Fonte Imagem: Rose Adriana Andrade de Miranda

Educação Física:

Área que integra os conteúdos relacionados ao desenvolvimento social e corporal do educando. Tudo que está relacionado ao movimento na relação com o outro e consigo mesmo.

Fonte Imagem: Rose Adriana Andrade de Miranda

Fonte Imagem: Rose Adriana Andrade de Miranda

Bibliografia

BRASIL. Ministério da Educação e do Desporto. Secretaria de Educação Fundamental. Referencial curricular nacional para a educação infantil  — Brasília: MEC/SEF, 1998.
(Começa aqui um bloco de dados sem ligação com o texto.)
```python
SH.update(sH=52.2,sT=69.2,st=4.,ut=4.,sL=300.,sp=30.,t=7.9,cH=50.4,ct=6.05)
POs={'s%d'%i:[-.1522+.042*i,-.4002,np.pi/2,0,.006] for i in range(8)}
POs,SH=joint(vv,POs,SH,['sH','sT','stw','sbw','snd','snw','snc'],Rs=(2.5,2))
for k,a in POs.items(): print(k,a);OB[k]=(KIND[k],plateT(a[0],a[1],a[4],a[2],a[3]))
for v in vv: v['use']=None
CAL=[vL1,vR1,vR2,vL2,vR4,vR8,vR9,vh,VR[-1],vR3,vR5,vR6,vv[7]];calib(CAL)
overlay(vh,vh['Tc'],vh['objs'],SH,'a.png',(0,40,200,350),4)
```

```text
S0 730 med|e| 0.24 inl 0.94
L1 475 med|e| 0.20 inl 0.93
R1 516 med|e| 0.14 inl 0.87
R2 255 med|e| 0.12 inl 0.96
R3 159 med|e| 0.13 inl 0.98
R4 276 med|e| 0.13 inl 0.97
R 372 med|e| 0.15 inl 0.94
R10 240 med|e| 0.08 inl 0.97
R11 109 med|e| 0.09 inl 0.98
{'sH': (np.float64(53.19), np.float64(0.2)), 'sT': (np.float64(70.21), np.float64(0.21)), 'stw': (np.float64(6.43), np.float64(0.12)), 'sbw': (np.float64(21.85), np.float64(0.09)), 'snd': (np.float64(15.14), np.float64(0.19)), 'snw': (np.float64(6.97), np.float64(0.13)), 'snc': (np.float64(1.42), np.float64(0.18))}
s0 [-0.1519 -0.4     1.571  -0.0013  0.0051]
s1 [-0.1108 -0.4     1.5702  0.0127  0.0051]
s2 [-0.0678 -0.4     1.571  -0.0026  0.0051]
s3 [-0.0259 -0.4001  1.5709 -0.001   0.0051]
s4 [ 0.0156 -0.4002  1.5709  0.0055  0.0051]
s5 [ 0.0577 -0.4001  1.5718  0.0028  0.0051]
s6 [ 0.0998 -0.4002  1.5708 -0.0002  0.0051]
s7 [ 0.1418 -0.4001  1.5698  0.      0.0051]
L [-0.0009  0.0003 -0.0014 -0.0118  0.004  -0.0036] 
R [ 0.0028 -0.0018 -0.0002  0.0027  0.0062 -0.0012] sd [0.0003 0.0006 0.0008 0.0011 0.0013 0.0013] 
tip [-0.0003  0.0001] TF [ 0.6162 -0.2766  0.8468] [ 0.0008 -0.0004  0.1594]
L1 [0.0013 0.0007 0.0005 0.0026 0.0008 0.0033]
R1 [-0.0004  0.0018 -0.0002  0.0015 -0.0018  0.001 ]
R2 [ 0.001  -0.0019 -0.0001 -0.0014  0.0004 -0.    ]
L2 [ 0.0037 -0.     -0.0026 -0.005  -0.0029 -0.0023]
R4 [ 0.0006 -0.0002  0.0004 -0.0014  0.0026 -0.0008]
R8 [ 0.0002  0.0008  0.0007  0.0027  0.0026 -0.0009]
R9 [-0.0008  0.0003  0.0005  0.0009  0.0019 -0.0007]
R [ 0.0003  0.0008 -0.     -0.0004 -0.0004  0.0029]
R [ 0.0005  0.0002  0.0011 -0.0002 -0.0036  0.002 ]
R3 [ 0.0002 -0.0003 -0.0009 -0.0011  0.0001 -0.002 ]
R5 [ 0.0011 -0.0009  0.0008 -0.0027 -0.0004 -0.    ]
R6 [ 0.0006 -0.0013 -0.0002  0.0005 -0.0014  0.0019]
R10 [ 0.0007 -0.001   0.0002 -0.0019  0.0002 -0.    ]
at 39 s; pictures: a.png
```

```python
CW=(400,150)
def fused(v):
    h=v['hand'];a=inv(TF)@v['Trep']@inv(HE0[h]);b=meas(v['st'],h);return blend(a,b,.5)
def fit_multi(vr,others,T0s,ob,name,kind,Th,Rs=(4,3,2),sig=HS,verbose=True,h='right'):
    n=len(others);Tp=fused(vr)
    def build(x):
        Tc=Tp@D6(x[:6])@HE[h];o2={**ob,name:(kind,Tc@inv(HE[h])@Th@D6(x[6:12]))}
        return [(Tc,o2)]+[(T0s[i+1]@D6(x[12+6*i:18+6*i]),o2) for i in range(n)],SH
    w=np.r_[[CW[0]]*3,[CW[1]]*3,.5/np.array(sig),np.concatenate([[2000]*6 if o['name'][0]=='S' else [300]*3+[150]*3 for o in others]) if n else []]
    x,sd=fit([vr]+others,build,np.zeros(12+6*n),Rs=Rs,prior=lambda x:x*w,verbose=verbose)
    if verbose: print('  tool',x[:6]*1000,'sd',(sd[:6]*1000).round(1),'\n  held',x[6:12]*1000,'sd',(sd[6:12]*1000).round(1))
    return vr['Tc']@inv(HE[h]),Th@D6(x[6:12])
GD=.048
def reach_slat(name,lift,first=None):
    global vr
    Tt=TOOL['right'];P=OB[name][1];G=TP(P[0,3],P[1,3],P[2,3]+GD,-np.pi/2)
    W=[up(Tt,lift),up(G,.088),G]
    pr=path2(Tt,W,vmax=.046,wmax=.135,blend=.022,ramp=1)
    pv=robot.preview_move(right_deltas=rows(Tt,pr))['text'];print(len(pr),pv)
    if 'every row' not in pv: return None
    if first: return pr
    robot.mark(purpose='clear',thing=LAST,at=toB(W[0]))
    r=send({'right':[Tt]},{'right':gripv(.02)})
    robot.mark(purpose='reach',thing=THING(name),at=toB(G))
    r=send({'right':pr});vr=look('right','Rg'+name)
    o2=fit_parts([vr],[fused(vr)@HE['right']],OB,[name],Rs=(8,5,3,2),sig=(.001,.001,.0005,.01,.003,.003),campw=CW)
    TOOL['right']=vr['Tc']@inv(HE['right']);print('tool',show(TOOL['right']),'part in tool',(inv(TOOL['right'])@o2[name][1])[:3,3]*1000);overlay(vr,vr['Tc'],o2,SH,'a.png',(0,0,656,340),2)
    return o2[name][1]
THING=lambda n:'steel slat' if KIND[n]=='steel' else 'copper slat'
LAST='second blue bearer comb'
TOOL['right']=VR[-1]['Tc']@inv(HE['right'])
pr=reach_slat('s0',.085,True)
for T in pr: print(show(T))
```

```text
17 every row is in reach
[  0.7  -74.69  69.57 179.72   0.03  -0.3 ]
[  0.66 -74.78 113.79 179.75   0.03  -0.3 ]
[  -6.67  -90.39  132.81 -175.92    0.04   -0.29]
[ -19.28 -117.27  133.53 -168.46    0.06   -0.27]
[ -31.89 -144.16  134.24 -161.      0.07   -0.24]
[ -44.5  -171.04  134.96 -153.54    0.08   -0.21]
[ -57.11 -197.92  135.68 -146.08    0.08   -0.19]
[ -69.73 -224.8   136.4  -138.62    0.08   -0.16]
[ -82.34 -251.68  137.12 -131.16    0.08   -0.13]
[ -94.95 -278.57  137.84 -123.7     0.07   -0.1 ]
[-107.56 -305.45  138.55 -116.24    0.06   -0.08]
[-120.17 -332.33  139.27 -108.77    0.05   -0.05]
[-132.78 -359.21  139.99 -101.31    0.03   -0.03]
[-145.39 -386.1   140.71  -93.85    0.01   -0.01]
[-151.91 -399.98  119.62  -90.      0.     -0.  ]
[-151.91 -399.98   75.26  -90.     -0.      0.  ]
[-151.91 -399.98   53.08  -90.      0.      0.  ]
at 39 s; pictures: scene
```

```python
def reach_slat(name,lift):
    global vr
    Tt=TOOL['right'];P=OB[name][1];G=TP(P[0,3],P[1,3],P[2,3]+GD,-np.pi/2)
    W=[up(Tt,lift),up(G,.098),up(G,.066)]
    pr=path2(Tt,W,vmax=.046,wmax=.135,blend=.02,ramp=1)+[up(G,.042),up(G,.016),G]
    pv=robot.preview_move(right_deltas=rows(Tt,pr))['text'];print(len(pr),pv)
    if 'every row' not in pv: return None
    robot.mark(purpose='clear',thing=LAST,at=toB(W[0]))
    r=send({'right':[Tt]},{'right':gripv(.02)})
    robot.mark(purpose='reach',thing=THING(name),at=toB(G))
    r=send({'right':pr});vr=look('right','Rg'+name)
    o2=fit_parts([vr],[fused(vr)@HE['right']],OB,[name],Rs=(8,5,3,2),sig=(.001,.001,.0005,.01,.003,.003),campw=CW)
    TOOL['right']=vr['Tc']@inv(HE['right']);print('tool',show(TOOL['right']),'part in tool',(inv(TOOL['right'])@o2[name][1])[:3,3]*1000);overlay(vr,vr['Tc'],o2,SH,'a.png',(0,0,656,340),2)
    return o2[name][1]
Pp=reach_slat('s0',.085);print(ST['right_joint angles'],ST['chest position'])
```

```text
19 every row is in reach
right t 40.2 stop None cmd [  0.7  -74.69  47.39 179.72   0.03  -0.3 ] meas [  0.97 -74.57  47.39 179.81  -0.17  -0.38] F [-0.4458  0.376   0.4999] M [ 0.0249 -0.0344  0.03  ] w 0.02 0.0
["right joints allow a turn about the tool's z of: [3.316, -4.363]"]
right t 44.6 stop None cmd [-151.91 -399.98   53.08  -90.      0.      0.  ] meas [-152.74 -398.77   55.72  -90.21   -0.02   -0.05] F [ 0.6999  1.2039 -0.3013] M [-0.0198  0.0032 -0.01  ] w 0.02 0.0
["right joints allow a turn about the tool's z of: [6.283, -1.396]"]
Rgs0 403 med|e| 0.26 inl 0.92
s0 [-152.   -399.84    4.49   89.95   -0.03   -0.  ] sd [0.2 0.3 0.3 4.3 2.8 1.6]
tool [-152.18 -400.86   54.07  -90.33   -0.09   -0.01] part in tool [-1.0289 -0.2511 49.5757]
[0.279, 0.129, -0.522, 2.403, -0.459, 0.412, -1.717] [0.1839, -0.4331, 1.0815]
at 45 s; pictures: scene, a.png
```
CARVALHO, Ana M. A.; PEDROSA, Maria Isabel & ROSSETTI-FERREIRA, Maria Clotilde. Aprendendo com a criança de zero a seis anos. São Paulo, Cortez, 2012.

FERREIRA, Idalina Ladeira CALDAS, Sarah P. Souza. Atividades na pré-escola. São Paulo, Artmed, 2002

Lei Nº 9.394. de 20 de dezembro de 1996. In : http://www.planalto.gov.br/ccivil_03/leis/l9394.htm

LIMA, Adriana Flávia de Oliveira. Pré escola e alfabetização: uma proposta baseada em P. Freire e J. Piaget. Petrópolis, Vozes, 2001.

LONGHI, João Ricardo e BASEI, Andréia Paula.” A importância de trabalhar o equilíbrio das crianças

com idade entre 4 e 6 anos da educação infantil.” In: Revista Digital - Buenos Aires - Año 15 - Nº 143 - Abril de 2010. http://www.efdeportes.com/efd143/o-equilibrio-das-criancas-da-educacao-infantil.htm

OLIVEIRA, Zilma de Moraes Ramos de. Educação Infantil: fundamentos e métodos. São Paulo, Cortez, 2011.